Banks continued to place fixed rate loans on their books, particularly in the five-year area, expressing the view (either on purpose or accidentally) that rates are going to drop more than the 25 bps that is already built in and largely ignoring the threat of inflation. Banks that have the opposite view have been focused on booking adjustable loans, or hedging loans with programs similar to our ARC Program.

Collateral Values

In addition to POD changes, collateral values are impacted by a slowing economy impacting loss given defaults. Commercial real estate prices generally climbed in 1Q 2026, but forward-looking weakness evidence by sharp discounts on large properties in major markets show collateral value performance is spotty.
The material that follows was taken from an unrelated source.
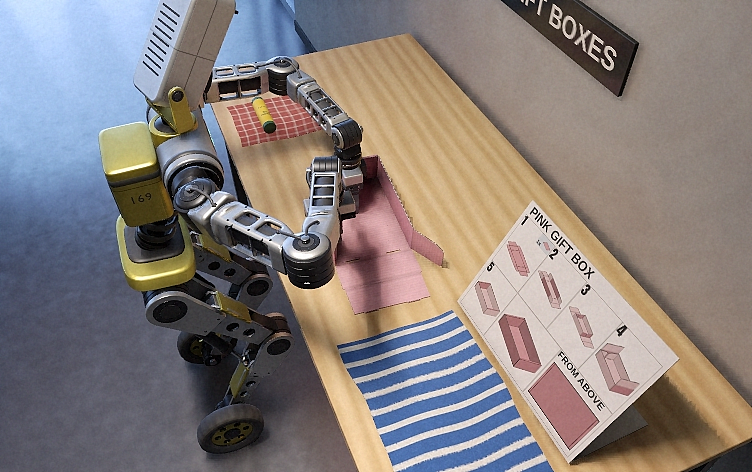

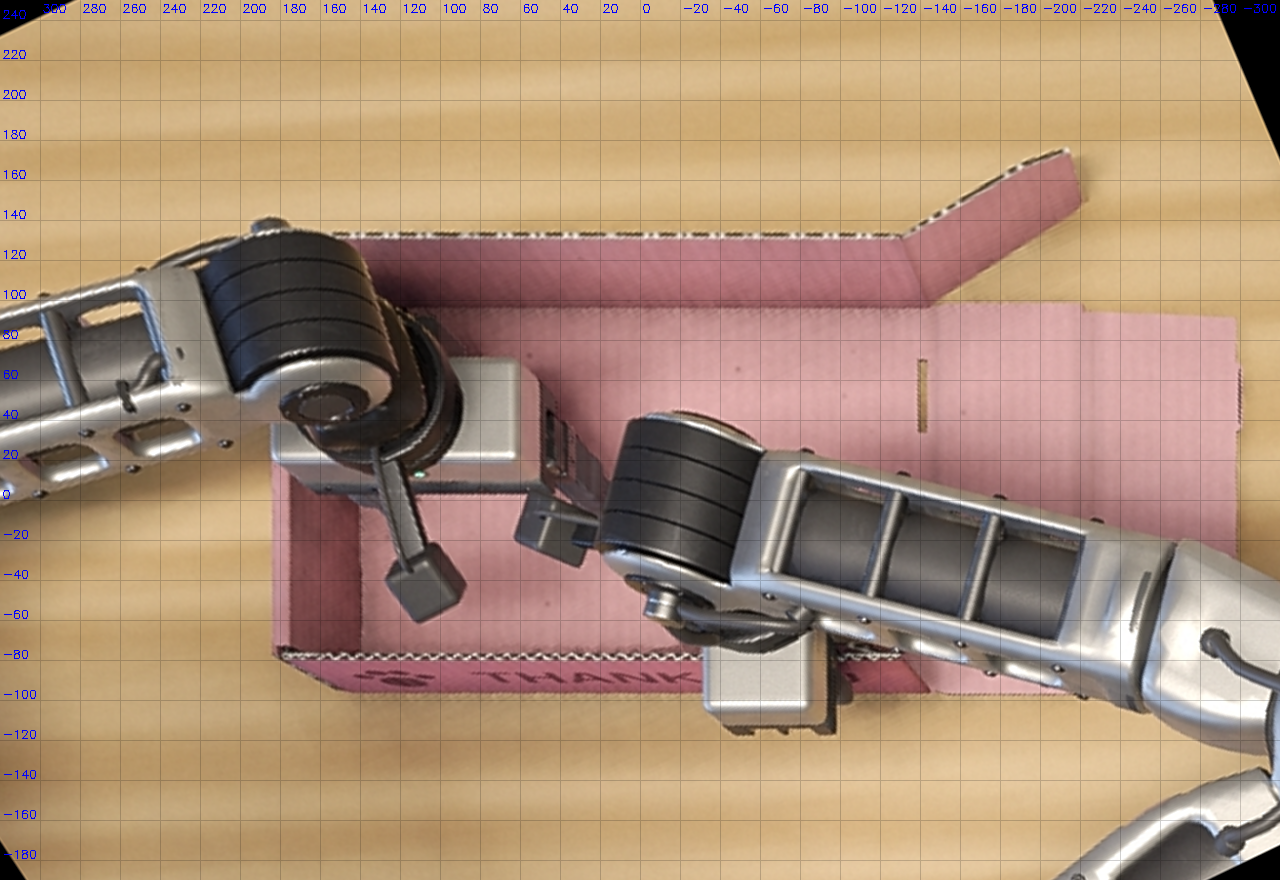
Office values, particularly office properties in smaller markets, had the biggest gains with a 9.9% increase. Industrial values rose 1.2% and multifamily grew 0.9%. Retail was the exception, with prices down 2.3% in the same time. For the most part, while current loss given defaults (LGDs) have decreased slightly (approximately 1% to 3%) due to higher collateral values, on a prospective basis, LGDs are expected to increase due to higher interest rates, inflation and lower liquidity.

Pricing by Loan Size

The banking industry still does not have an appreciation for funds transfer pricing when it comes to loan origination and often misallocate capital. Like almost every quarter we have seen in banking, banks usually underprice commercial loans below $500,000 and ironically overpriced larger sized loans. We start to see this in loans above $5mm, acutely see this in the $10mm loan size range and then moderate as loan size approaches $25mm.

Putting This into Action

Overall, the current loan pricing trends indicate a dynamic landscape with varied performance across sectors that are more volatile than they have been in the last three years. While Commercial and Industrial, and Medical loans show promising potential with tightened spreads, sectors like Retail, and Hospitality present a mixed but deteriorating outlook.

Banks must continue to navigate the intricate balance of competitive pricing, strategic structuring, and profitability management to optimize their loan portfolios effectively. Having a risk-adjusted relationship profitability model with updated probabilities of default and loss given defaults, similar to Loan Command, is more important than ever.